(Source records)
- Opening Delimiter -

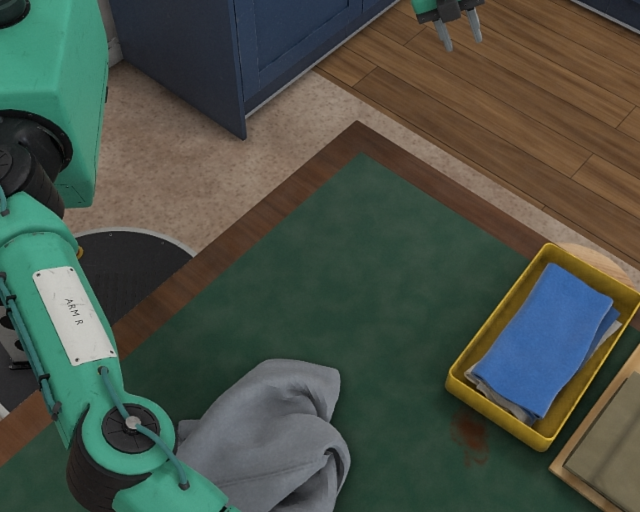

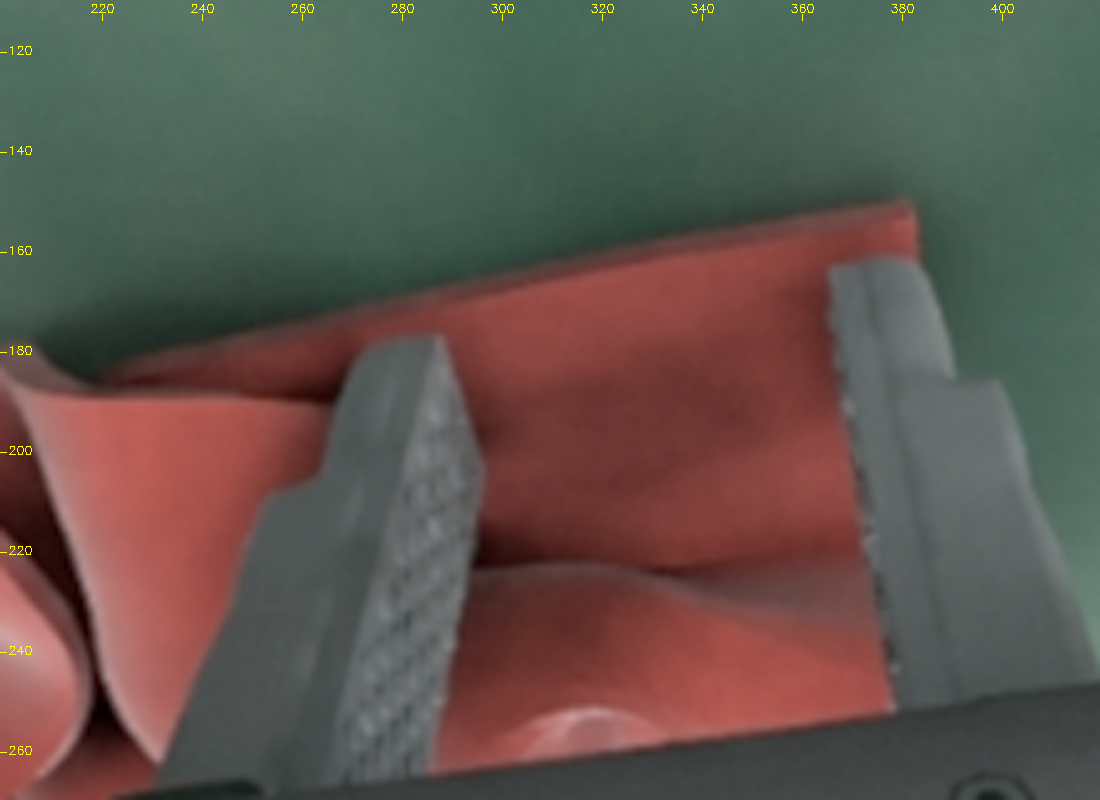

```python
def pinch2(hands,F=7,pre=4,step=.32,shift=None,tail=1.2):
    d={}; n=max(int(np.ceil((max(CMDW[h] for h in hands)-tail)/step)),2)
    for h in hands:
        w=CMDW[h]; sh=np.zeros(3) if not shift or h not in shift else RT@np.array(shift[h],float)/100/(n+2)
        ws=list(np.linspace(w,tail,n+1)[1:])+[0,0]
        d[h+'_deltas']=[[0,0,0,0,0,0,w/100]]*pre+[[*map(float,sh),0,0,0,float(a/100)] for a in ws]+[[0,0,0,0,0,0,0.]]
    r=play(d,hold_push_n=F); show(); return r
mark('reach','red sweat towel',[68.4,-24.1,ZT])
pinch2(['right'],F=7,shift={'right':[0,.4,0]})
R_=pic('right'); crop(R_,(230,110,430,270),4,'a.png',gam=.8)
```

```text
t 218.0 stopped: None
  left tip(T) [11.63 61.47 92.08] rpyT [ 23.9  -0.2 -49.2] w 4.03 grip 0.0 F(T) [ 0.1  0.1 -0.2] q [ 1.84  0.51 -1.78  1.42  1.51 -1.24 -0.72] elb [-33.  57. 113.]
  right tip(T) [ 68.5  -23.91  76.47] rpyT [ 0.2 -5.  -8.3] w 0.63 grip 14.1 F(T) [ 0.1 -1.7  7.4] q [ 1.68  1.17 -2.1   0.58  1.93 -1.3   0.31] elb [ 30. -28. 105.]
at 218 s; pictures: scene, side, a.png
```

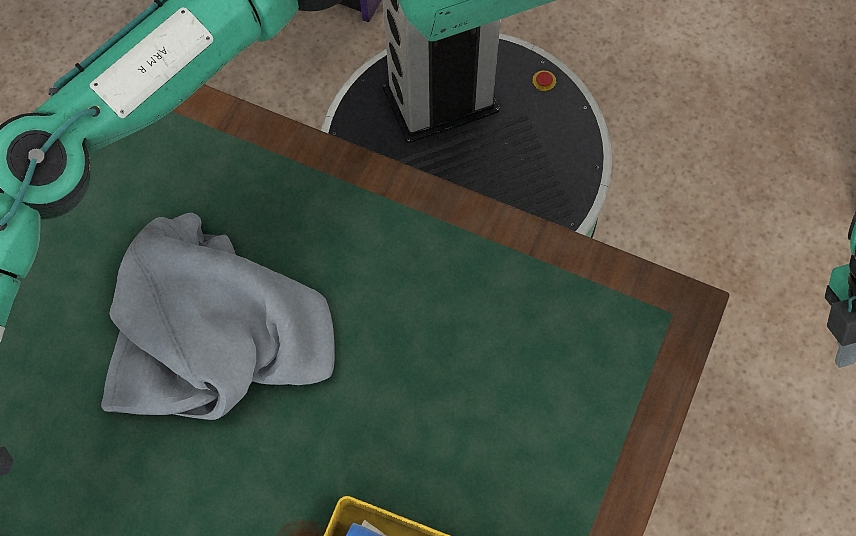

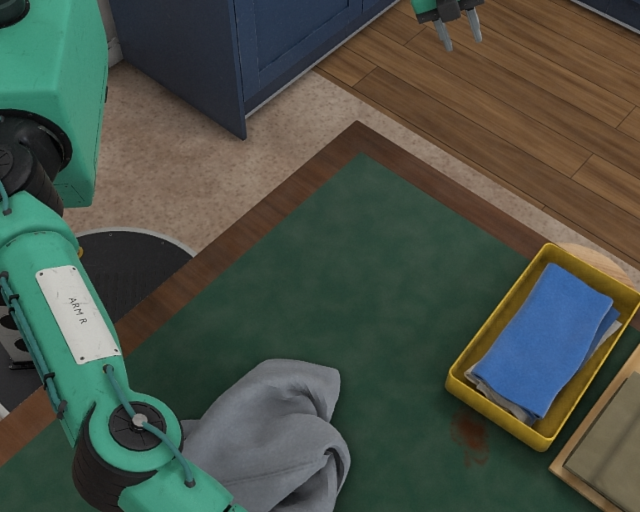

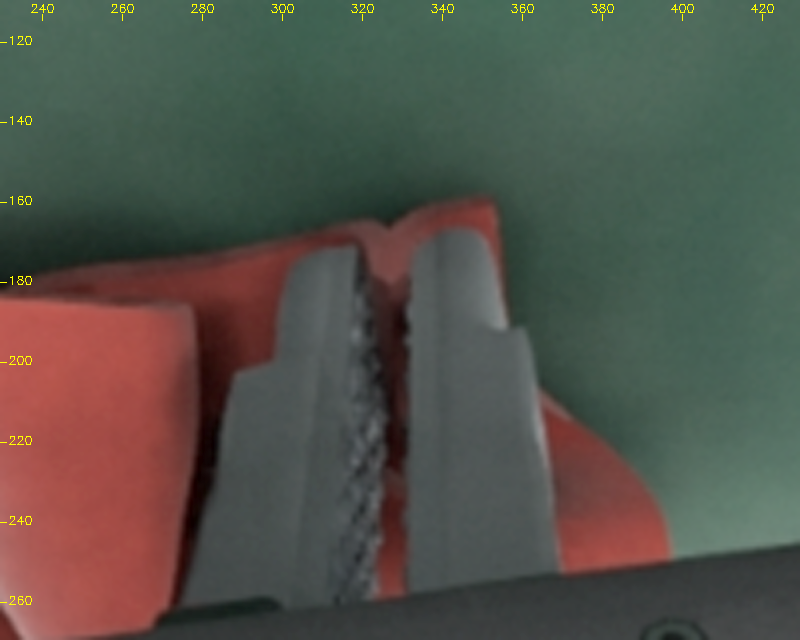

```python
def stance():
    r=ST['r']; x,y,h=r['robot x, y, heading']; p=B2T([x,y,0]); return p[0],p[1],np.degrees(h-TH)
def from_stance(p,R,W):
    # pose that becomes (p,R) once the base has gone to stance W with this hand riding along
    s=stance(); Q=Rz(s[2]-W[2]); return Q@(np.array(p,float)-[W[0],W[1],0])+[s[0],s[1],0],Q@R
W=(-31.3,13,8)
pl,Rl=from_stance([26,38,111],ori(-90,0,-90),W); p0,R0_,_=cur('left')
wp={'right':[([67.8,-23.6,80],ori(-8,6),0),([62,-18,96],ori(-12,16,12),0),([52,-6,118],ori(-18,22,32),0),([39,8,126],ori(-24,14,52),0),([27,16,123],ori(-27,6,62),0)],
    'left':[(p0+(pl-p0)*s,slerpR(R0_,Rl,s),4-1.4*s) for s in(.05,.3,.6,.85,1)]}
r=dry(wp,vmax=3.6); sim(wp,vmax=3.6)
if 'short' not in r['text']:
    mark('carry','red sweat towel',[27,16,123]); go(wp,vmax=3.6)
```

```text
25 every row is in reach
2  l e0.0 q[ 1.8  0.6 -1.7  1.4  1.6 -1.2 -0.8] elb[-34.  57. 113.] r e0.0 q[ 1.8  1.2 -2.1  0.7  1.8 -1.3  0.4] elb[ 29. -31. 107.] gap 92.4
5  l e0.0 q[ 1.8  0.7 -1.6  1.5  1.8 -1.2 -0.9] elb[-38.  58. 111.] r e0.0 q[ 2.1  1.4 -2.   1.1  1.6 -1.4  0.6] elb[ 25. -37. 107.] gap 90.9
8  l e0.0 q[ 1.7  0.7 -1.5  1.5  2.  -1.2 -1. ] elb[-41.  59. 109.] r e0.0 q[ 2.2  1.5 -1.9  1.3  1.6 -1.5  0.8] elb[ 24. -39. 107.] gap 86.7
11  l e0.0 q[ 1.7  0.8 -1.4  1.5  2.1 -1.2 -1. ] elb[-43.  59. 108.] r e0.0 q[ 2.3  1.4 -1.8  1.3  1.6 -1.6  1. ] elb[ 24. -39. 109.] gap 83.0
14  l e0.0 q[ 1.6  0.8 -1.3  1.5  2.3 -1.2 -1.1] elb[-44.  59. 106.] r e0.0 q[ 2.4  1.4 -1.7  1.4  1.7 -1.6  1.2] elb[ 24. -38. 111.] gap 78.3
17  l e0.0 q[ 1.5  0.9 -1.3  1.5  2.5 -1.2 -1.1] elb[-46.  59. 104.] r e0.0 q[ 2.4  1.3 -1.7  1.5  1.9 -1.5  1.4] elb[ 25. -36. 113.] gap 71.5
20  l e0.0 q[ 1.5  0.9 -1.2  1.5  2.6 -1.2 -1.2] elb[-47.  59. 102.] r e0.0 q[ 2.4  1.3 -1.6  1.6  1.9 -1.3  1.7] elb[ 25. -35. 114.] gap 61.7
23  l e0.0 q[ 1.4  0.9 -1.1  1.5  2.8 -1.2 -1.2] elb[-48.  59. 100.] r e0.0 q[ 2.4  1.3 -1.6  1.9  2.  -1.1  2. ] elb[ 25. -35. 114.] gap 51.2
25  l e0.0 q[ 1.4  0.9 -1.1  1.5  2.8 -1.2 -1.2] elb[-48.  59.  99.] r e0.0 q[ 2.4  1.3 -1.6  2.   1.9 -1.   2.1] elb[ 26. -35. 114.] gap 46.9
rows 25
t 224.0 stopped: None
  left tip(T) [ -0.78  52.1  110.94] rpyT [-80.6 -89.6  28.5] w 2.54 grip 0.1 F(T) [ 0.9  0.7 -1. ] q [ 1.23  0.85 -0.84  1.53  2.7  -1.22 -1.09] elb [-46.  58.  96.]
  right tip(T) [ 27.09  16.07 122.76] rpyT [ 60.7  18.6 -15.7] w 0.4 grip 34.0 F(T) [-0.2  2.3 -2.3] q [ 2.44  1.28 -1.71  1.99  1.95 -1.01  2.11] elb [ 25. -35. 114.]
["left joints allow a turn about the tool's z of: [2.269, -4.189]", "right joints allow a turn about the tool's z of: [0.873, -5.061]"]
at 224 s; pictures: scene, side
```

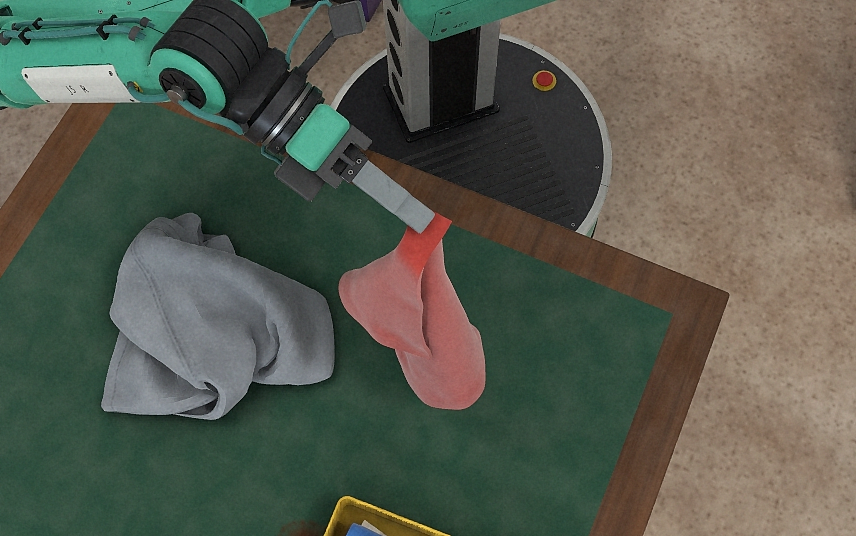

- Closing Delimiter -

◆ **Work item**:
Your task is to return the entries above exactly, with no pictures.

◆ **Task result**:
```python
def pinch2(hands,F=7,pre=4,step=.32,shift=None,tail=1.2):
    d={}; n=max(int(np.ceil((max(CMDW[h] for h in hands)-tail)/step)),2)
    for h in hands:
        w=CMDW[h]; sh=np.zeros(3) if not shift or h not in shift else RT@np.array(shift[h],float)/100/(n+2)
        ws=list(np.linspace(w,tail,n+1)[1:])+[0,0]
        d[h+'_deltas']=[[0,0,0,0,0,0,w/100]]*pre+[[*map(float,sh),0,0,0,float(a/100)] for a in ws]+[[0,0,0,0,0,0,0.]]
    r=play(d,hold_push_n=F); show(); return r
mark('reach','red sweat towel',[68.4,-24.1,ZT])
pinch2(['right'],F=7,shift={'right':[0,.4,0]})
R_=pic('right'); crop(R_,(230,110,430,270),4,'a.png',gam=.8)
```

```text
t 218.0 stopped: None
  left tip(T) [11.63 61.47 92.08] rpyT [ 23.9  -0.2 -49.2] w 4.03 grip 0.0 F(T) [ 0.1  0.1 -0.2] q [ 1.84  0.51 -1.78  1.42  1.51 -1.24 -0.72] elb [-33.  57. 113.]
  right tip(T) [ 68.5  -23.91  76.47] rpyT [ 0.2 -5.  -8.3] w 0.63 grip 14.1 F(T) [ 0.1 -1.7  7.4] q [ 1.68  1.17 -2.1   0.58  1.93 -1.3   0.31] elb [ 30. -28. 105.]
at 218 s; pictures: scene, side, a.png
```




```python
def stance():
    r=ST['r']; x,y,h=r['robot x, y, heading']; p=B2T([x,y,0]); return p[0],p[1],np.degrees(h-TH)
def from_stance(p,R,W):
    # pose that becomes (p,R) once the base has gone to stance W with this hand riding along
    s=stance(); Q=Rz(s[2]-W[2]); return Q@(np.array(p,float)-[W[0],W[1],0])+[s[0],s[1],0],Q@R
W=(-31.3,13,8)
pl,Rl=from_stance([26,38,111],ori(-90,0,-90),W); p0,R0_,_=cur('left')
wp={'right':[([67.8,-23.6,80],ori(-8,6),0),([62,-18,96],ori(-12,16,12),0),([52,-6,118],ori(-18,22,32),0),([39,8,126],ori(-24,14,52),0),([27,16,123],ori(-27,6,62),0)],
    'left':[(p0+(pl-p0)*s,slerpR(R0_,Rl,s),4-1.4*s) for s in(.05,.3,.6,.85,1)]}
r=dry(wp,vmax=3.6); sim(wp,vmax=3.6)
if 'short' not in r['text']:
    mark('carry','red sweat towel',[27,16,123]); go(wp,vmax=3.6)
```

```text
25 every row is in reach
2  l e0.0 q[ 1.8  0.6 -1.7  1.4  1.6 -1.2 -0.8] elb[-34.  57. 113.] r e0.0 q[ 1.8  1.2 -2.1  0.7  1.8 -1.3  0.4] elb[ 29. -31. 107.] gap 92.4
5  l e0.0 q[ 1.8  0.7 -1.6  1.5  1.8 -1.2 -0.9] elb[-38.  58. 111.] r e0.0 q[ 2.1  1.4 -2.   1.1  1.6 -1.4  0.6] elb[ 25. -37. 107.] gap 90.9
8  l e0.0 q[ 1.7  0.7 -1.5  1.5  2.  -1.2 -1. ] elb[-41.  59. 109.] r e0.0 q[ 2.2  1.5 -1.9  1.3  1.6 -1.5  0.8] elb[ 24. -39. 107.] gap 86.7
11  l e0.0 q[ 1.7  0.8 -1.4  1.5  2.1 -1.2 -1. ] elb[-43.  59. 108.] r e0.0 q[ 2.3  1.4 -1.8  1.3  1.6 -1.6  1. ] elb[ 24. -39. 109.] gap 83.0
14  l e0.0 q[ 1.6  0.8 -1.3  1.5  2.3 -1.2 -1.1] elb[-44.  59. 106.] r e0.0 q[ 2.4  1.4 -1.7  1.4  1.7 -1.6  1.2] elb[ 24. -38. 111.] gap 78.3
17  l e0.0 q[ 1.5  0.9 -1.3  1.5  2.5 -1.2 -1.1] elb[-46.  59. 104.] r e0.0 q[ 2.4  1.3 -1.7  1.5  1.9 -1.5  1.4] elb[ 25. -36. 113.] gap 71.5
20  l e0.0 q[ 1.5  0.9 -1.2  1.5  2.6 -1.2 -1.2] elb[-47.  59. 102.] r e0.0 q[ 2.4  1.3 -1.6  1.6  1.9 -1.3  1.7] elb[ 25. -35. 114.] gap 61.7
23  l e0.0 q[ 1.4  0.9 -1.1  1.5  2.8 -1.2 -1.2] elb[-48.  59. 100.] r e0.0 q[ 2.4  1.3 -1.6  1.9  2.  -1.1  2. ] elb[ 25. -35. 114.] gap 51.2
25  l e0.0 q[ 1.4  0.9 -1.1  1.5  2.8 -1.2 -1.2] elb[-48.  59.  99.] r e0.0 q[ 2.4  1.3 -1.6  2.   1.9 -1.   2.1] elb[ 26. -35. 114.] gap 46.9
rows 25
t 224.0 stopped: None
  left tip(T) [ -0.78  52.1  110.94] rpyT [-80.6 -89.6  28.5] w 2.54 grip 0.1 F(T) [ 0.9  0.7 -1. ] q [ 1.23  0.85 -0.84  1.53  2.7  -1.22 -1.09] elb [-46.  58.  96.]
  right tip(T) [ 27.09  16.07 122.76] rpyT [ 60.7  18.6 -15.7] w 0.4 grip 34.0 F(T) [-0.2  2.3 -2.3] q [ 2.44  1.28 -1.71  1.99  1.95 -1.01  2.11] elb [ 25. -35. 114.]
["left joints allow a turn about the tool's z of: [2.269, -4.189]", "right joints allow a turn about the tool's z of: [0.873, -5.061]"]
at 224 s; pictures: scene, side
```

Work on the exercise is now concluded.